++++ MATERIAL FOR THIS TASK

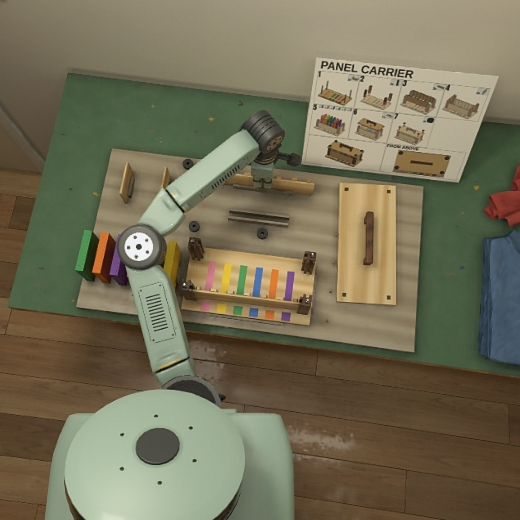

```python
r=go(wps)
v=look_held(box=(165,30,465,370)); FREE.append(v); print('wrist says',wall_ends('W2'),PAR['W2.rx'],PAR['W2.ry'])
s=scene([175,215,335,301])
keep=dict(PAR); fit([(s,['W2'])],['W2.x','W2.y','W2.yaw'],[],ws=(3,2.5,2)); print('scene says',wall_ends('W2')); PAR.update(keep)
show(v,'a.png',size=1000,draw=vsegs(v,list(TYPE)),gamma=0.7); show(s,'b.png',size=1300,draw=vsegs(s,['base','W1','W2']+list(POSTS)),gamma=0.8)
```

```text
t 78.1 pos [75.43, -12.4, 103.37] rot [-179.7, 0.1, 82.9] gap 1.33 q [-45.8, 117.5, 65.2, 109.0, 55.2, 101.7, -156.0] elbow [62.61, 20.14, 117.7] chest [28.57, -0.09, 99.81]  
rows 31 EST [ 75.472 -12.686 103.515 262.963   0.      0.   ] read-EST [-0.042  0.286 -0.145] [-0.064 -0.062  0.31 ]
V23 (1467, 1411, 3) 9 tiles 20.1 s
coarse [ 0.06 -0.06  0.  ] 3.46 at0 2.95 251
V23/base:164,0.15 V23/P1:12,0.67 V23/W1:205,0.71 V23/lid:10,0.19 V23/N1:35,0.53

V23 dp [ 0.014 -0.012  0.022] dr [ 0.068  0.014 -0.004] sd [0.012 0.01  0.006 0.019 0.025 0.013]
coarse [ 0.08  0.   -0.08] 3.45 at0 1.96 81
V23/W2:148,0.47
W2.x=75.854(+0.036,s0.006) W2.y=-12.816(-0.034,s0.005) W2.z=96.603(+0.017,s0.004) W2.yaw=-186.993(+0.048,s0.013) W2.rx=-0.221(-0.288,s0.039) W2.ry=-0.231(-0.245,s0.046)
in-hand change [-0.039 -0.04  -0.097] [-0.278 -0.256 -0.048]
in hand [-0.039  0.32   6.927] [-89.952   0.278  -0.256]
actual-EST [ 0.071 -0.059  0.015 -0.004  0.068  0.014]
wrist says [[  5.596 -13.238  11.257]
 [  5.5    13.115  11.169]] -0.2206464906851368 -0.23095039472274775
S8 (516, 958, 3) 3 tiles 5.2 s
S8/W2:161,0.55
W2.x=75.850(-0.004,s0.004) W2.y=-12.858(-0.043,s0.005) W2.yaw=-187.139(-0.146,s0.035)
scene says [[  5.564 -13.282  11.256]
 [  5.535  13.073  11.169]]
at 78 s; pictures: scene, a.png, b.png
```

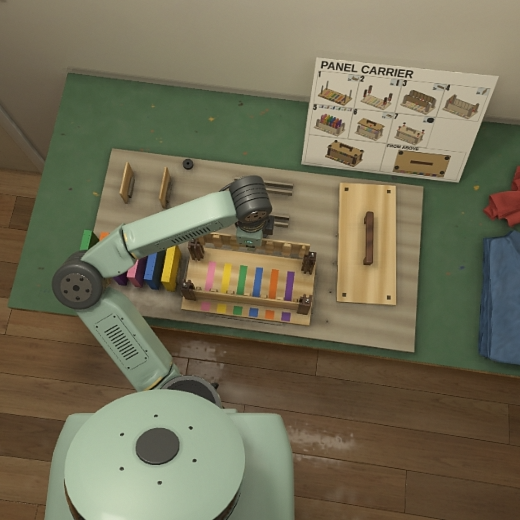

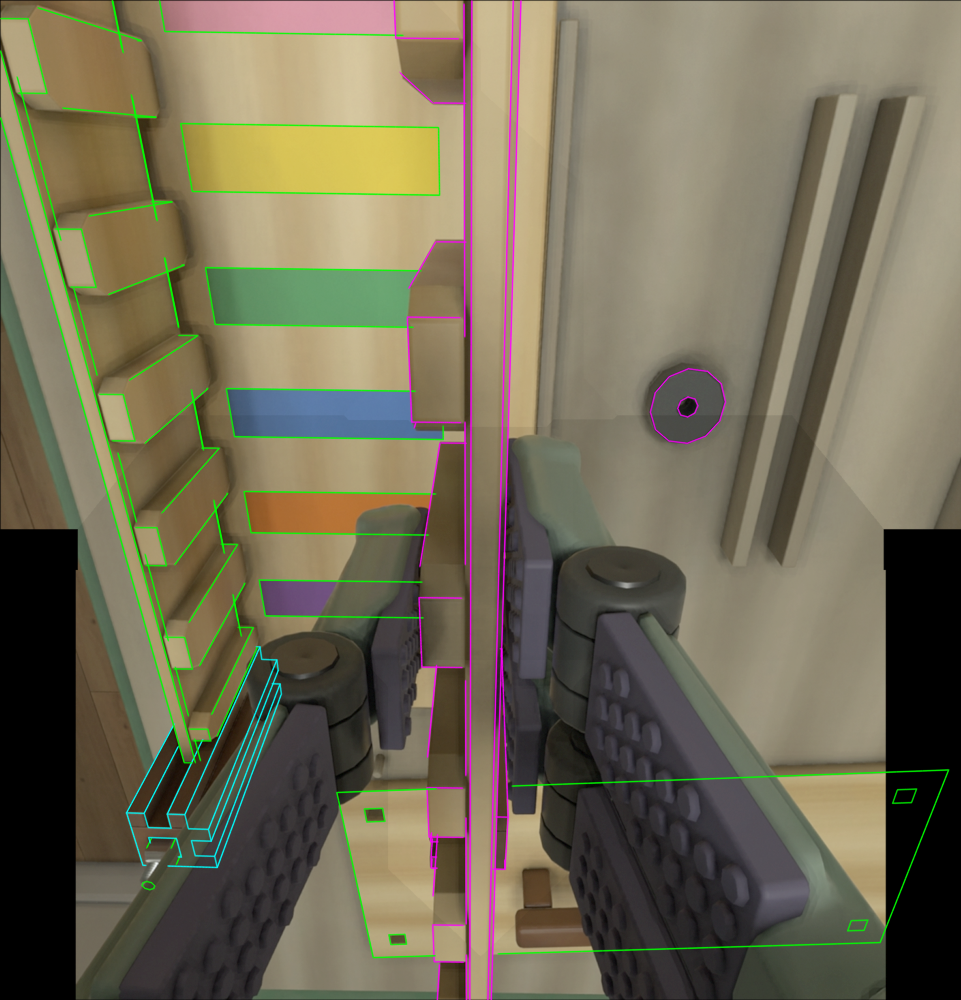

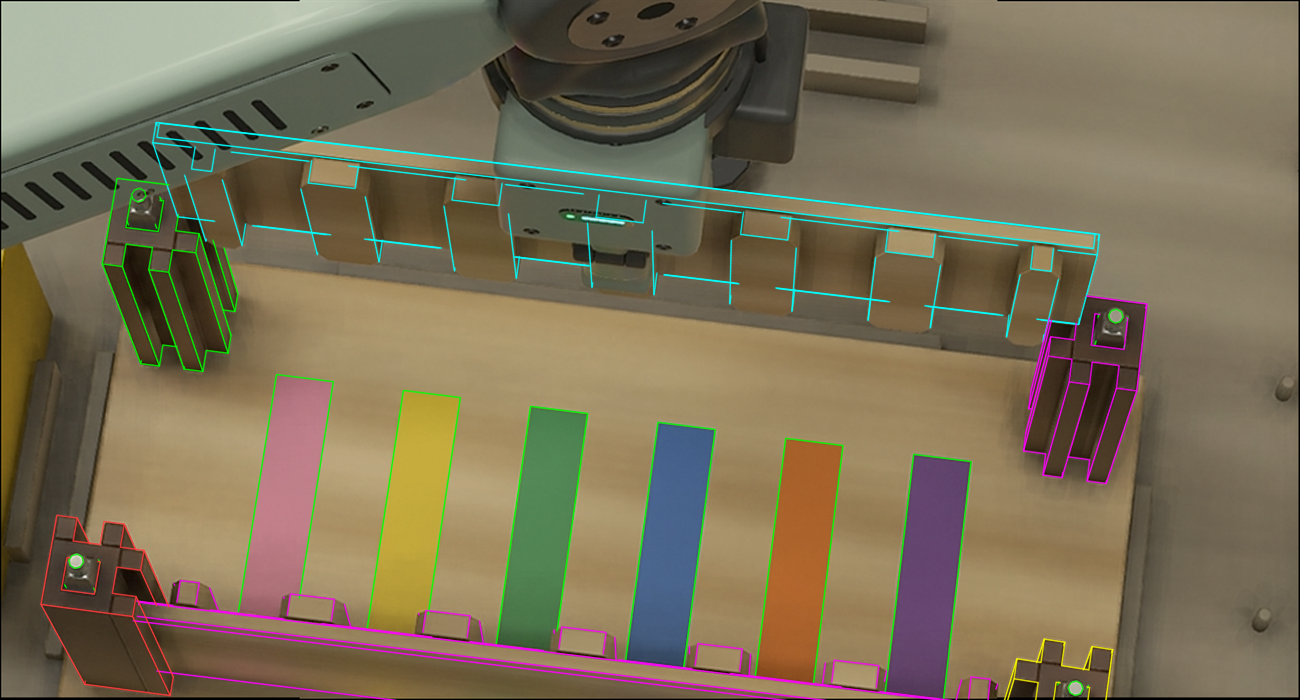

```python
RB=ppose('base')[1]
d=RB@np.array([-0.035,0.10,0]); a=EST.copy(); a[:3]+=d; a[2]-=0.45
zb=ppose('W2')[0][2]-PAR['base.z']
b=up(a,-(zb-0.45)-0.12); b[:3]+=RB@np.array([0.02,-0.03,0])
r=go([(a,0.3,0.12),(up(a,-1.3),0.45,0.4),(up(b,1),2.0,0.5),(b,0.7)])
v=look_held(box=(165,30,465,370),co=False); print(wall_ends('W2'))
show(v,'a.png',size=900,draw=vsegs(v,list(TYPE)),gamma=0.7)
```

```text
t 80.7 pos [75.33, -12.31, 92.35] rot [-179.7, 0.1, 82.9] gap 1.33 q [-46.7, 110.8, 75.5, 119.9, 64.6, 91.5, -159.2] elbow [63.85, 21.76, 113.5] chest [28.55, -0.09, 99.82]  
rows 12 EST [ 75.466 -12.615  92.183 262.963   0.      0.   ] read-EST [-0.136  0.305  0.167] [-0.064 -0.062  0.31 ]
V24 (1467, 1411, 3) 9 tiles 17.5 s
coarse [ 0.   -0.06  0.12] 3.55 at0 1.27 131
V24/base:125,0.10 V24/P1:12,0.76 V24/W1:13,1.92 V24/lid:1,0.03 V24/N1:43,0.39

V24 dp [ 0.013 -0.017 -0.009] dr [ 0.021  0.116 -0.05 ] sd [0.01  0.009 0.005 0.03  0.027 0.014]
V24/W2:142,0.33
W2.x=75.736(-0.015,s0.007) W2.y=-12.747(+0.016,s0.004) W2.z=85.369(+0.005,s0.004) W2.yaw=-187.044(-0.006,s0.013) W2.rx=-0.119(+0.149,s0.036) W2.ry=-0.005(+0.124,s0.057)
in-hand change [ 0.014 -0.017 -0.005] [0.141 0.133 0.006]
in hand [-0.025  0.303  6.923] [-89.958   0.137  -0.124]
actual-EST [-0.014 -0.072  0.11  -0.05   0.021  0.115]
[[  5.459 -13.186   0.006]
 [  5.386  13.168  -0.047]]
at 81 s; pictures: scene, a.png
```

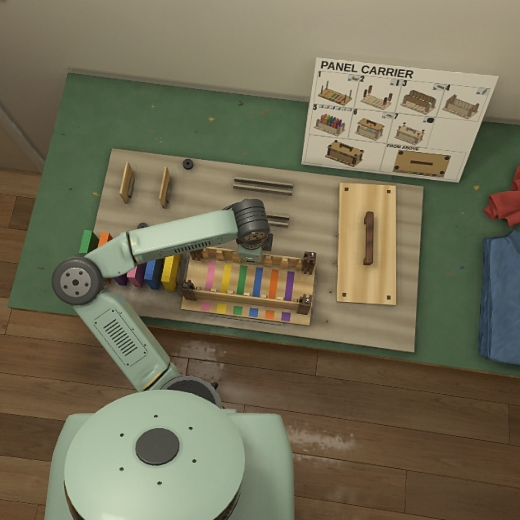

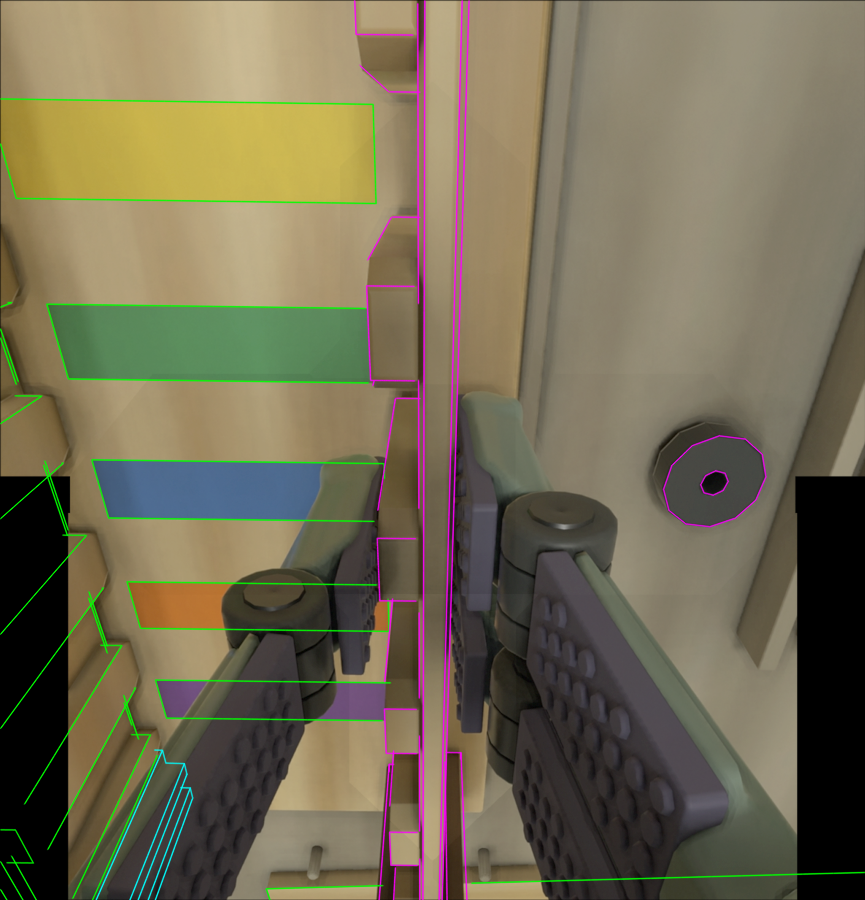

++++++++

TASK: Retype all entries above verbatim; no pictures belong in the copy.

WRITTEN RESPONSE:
```python
r=go(wps)
v=look_held(box=(165,30,465,370)); FREE.append(v); print('wrist says',wall_ends('W2'),PAR['W2.rx'],PAR['W2.ry'])
s=scene([175,215,335,301])
keep=dict(PAR); fit([(s,['W2'])],['W2.x','W2.y','W2.yaw'],[],ws=(3,2.5,2)); print('scene says',wall_ends('W2')); PAR.update(keep)
show(v,'a.png',size=1000,draw=vsegs(v,list(TYPE)),gamma=0.7); show(s,'b.png',size=1300,draw=vsegs(s,['base','W1','W2']+list(POSTS)),gamma=0.8)
```

```text
t 78.1 pos [75.43, -12.4, 103.37] rot [-179.7, 0.1, 82.9] gap 1.33 q [-45.8, 117.5, 65.2, 109.0, 55.2, 101.7, -156.0] elbow [62.61, 20.14, 117.7] chest [28.57, -0.09, 99.81]  
rows 31 EST [ 75.472 -12.686 103.515 262.963   0.      0.   ] read-EST [-0.042  0.286 -0.145] [-0.064 -0.062  0.31 ]
V23 (1467, 1411, 3) 9 tiles 20.1 s
coarse [ 0.06 -0.06  0.  ] 3.46 at0 2.95 251
V23/base:164,0.15 V23/P1:12,0.67 V23/W1:205,0.71 V23/lid:10,0.19 V23/N1:35,0.53

V23 dp [ 0.014 -0.012  0.022] dr [ 0.068  0.014 -0.004] sd [0.012 0.01  0.006 0.019 0.025 0.013]
coarse [ 0.08  0.   -0.08] 3.45 at0 1.96 81
V23/W2:148,0.47
W2.x=75.854(+0.036,s0.006) W2.y=-12.816(-0.034,s0.005) W2.z=96.603(+0.017,s0.004) W2.yaw=-186.993(+0.048,s0.013) W2.rx=-0.221(-0.288,s0.039) W2.ry=-0.231(-0.245,s0.046)
in-hand change [-0.039 -0.04  -0.097] [-0.278 -0.256 -0.048]
in hand [-0.039  0.32   6.927] [-89.952   0.278  -0.256]
actual-EST [ 0.071 -0.059  0.015 -0.004  0.068  0.014]
wrist says [[  5.596 -13.238  11.257]
 [  5.5    13.115  11.169]] -0.2206464906851368 -0.23095039472274775
S8 (516, 958, 3) 3 tiles 5.2 s
S8/W2:161,0.55
W2.x=75.850(-0.004,s0.004) W2.y=-12.858(-0.043,s0.005) W2.yaw=-187.139(-0.146,s0.035)
scene says [[  5.564 -13.282  11.256]
 [  5.535  13.073  11.169]]
at 78 s; pictures: scene, a.png, b.png
```




```python
RB=ppose('base')[1]
d=RB@np.array([-0.035,0.10,0]); a=EST.copy(); a[:3]+=d; a[2]-=0.45
zb=ppose('W2')[0][2]-PAR['base.z']
b=up(a,-(zb-0.45)-0.12); b[:3]+=RB@np.array([0.02,-0.03,0])
r=go([(a,0.3,0.12),(up(a,-1.3),0.45,0.4),(up(b,1),2.0,0.5),(b,0.7)])
v=look_held(box=(165,30,465,370),co=False); print(wall_ends('W2'))
show(v,'a.png',size=900,draw=vsegs(v,list(TYPE)),gamma=0.7)
```

```text
t 80.7 pos [75.33, -12.31, 92.35] rot [-179.7, 0.1, 82.9] gap 1.33 q [-46.7, 110.8, 75.5, 119.9, 64.6, 91.5, -159.2] elbow [63.85, 21.76, 113.5] chest [28.55, -0.09, 99.82]  
rows 12 EST [ 75.466 -12.615  92.183 262.963   0.      0.   ] read-EST [-0.136  0.305  0.167] [-0.064 -0.062  0.31 ]
V24 (1467, 1411, 3) 9 tiles 17.5 s
coarse [ 0.   -0.06  0.12] 3.55 at0 1.27 131
V24/base:125,0.10 V24/P1:12,0.76 V24/W1:13,1.92 V24/lid:1,0.03 V24/N1:43,0.39

V24 dp [ 0.013 -0.017 -0.009] dr [ 0.021  0.116 -0.05 ] sd [0.01  0.009 0.005 0.03  0.027 0.014]
V24/W2:142,0.33
W2.x=75.736(-0.015,s0.007) W2.y=-12.747(+0.016,s0.004) W2.z=85.369(+0.005,s0.004) W2.yaw=-187.044(-0.006,s0.013) W2.rx=-0.119(+0.149,s0.036) W2.ry=-0.005(+0.124,s0.057)
in-hand change [ 0.014 -0.017 -0.005] [0.141 0.133 0.006]
in hand [-0.025  0.303  6.923] [-89.958   0.137  -0.124]
actual-EST [-0.014 -0.072  0.11  -0.05   0.021  0.115]
[[  5.459 -13.186   0.006]
 [  5.386  13.168  -0.047]]
at 81 s; pictures: scene, a.png
```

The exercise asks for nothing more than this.